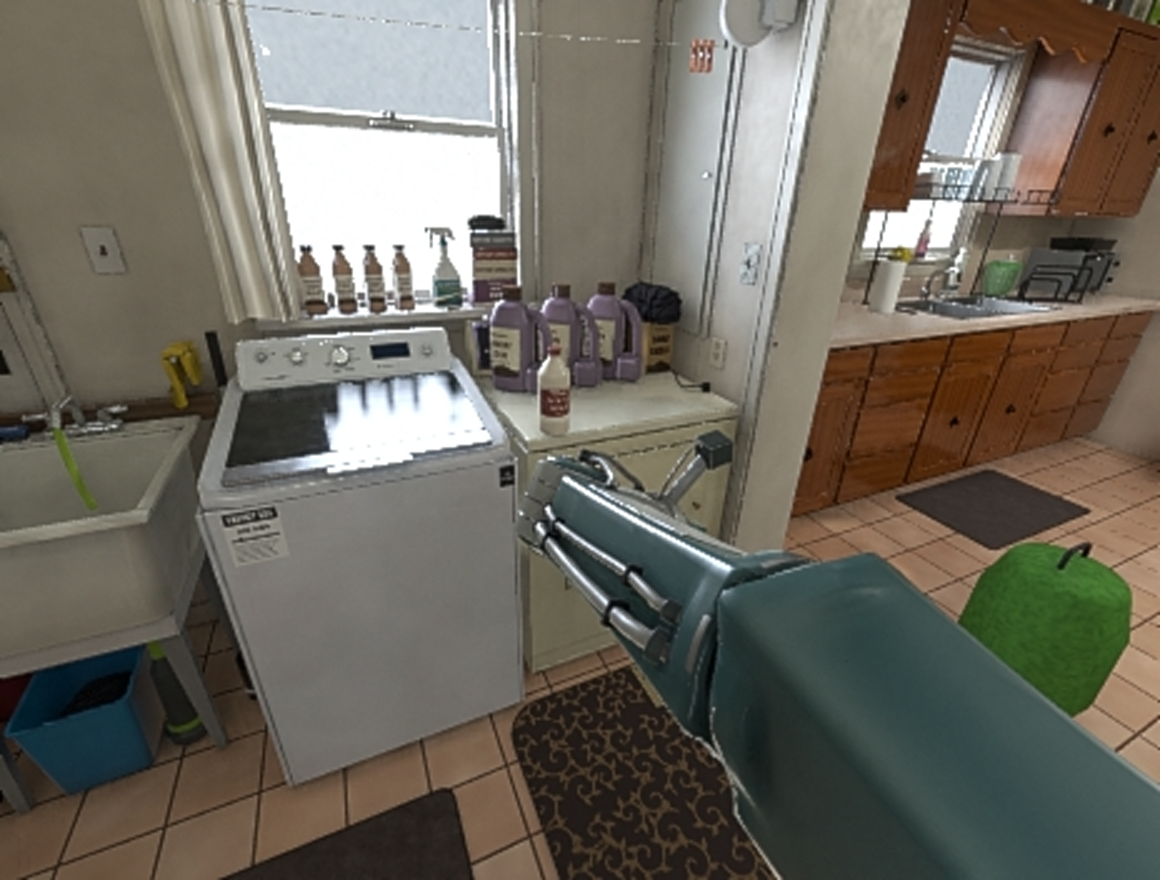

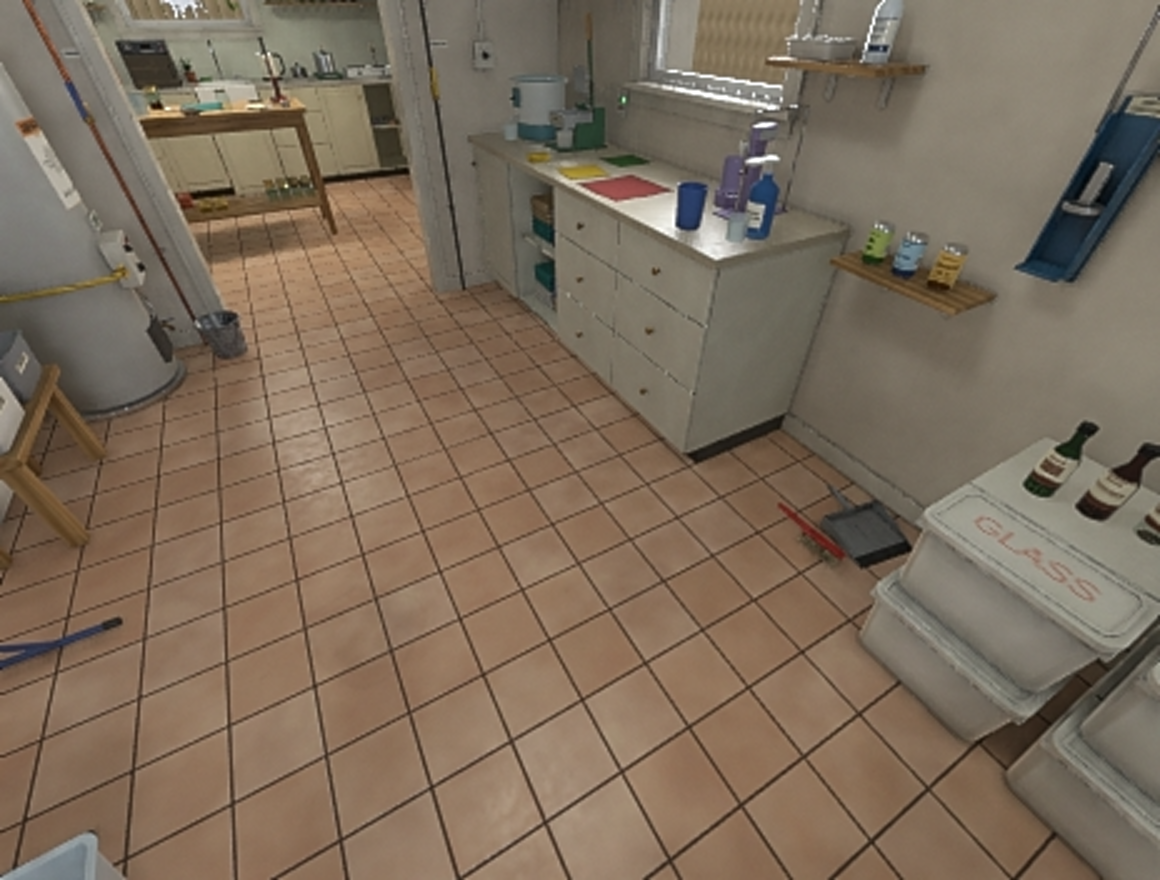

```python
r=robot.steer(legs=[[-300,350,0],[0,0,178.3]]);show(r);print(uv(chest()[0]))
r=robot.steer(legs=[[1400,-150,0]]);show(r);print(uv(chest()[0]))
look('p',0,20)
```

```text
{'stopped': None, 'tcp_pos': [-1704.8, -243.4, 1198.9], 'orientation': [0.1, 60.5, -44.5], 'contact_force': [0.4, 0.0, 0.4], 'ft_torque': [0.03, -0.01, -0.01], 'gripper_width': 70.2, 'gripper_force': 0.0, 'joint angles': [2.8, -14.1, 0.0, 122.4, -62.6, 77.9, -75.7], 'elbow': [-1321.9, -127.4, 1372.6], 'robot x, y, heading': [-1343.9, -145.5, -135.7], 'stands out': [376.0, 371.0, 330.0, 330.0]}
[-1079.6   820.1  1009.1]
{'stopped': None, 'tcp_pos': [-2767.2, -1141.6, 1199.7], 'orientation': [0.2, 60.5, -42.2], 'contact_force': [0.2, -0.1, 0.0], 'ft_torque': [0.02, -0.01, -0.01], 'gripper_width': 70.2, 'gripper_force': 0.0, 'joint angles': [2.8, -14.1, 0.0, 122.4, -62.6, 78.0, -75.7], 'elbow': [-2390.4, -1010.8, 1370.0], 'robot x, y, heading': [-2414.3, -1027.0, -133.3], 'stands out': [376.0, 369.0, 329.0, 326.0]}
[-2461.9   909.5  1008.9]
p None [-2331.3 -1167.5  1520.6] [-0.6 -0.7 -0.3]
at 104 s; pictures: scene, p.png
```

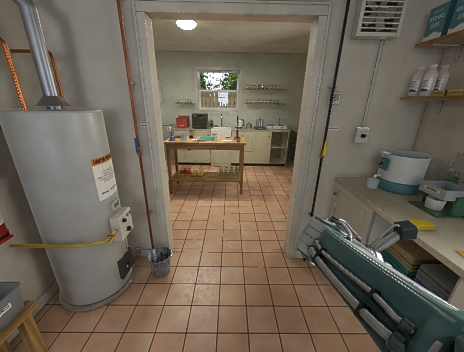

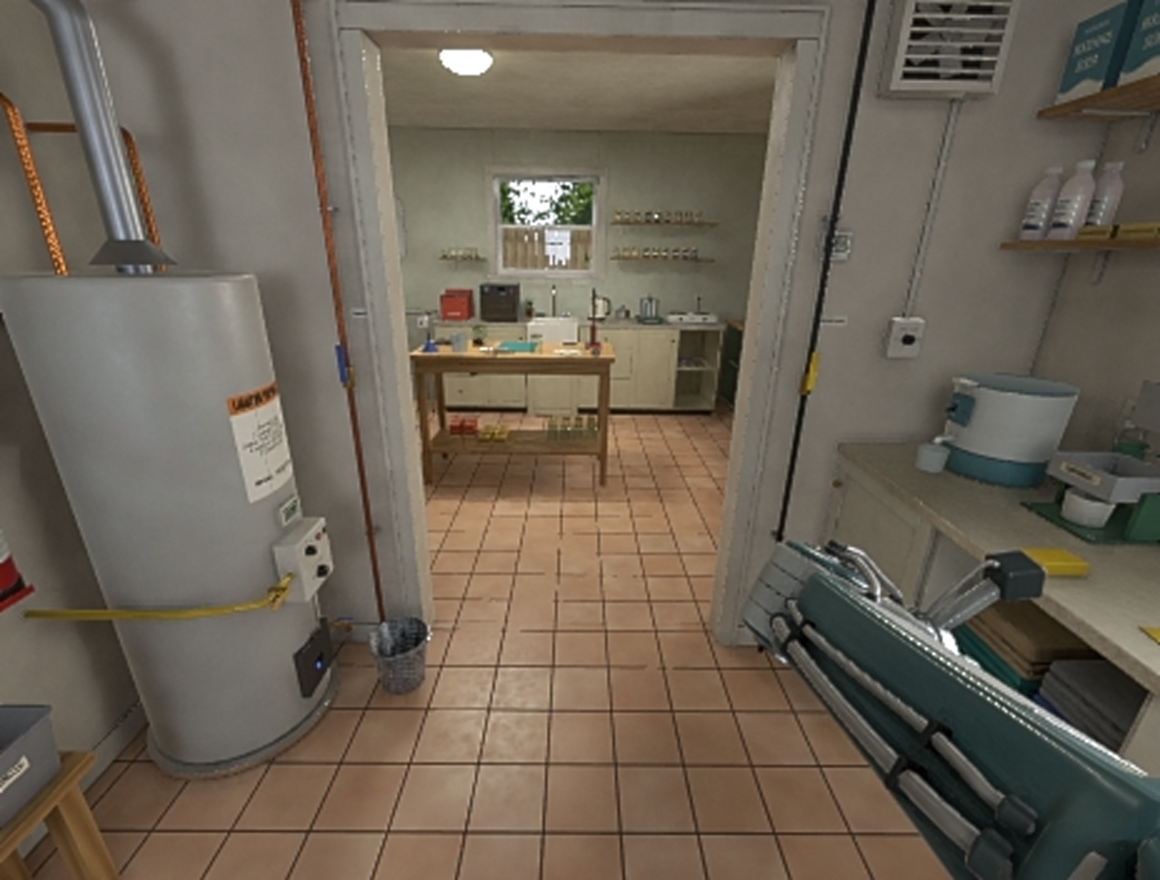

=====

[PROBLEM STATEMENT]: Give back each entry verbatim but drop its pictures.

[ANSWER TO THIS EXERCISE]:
```python
r=robot.steer(legs=[[-300,350,0],[0,0,178.3]]);show(r);print(uv(chest()[0]))
r=robot.steer(legs=[[1400,-150,0]]);show(r);print(uv(chest()[0]))
look('p',0,20)
```

```text
{'stopped': None, 'tcp_pos': [-1704.8, -243.4, 1198.9], 'orientation': [0.1, 60.5, -44.5], 'contact_force': [0.4, 0.0, 0.4], 'ft_torque': [0.03, -0.01, -0.01], 'gripper_width': 70.2, 'gripper_force': 0.0, 'joint angles': [2.8, -14.1, 0.0, 122.4, -62.6, 77.9, -75.7], 'elbow': [-1321.9, -127.4, 1372.6], 'robot x, y, heading': [-1343.9, -145.5, -135.7], 'stands out': [376.0, 371.0, 330.0, 330.0]}
[-1079.6   820.1  1009.1]
{'stopped': None, 'tcp_pos': [-2767.2, -1141.6, 1199.7], 'orientation': [0.2, 60.5, -42.2], 'contact_force': [0.2, -0.1, 0.0], 'ft_torque': [0.02, -0.01, -0.01], 'gripper_width': 70.2, 'gripper_force': 0.0, 'joint angles': [2.8, -14.1, 0.0, 122.4, -62.6, 78.0, -75.7], 'elbow': [-2390.4, -1010.8, 1370.0], 'robot x, y, heading': [-2414.3, -1027.0, -133.3], 'stands out': [376.0, 369.0, 329.0, 326.0]}
[-2461.9   909.5  1008.9]
p None [-2331.3 -1167.5  1520.6] [-0.6 -0.7 -0.3]
at 104 s; pictures: scene, p.png
```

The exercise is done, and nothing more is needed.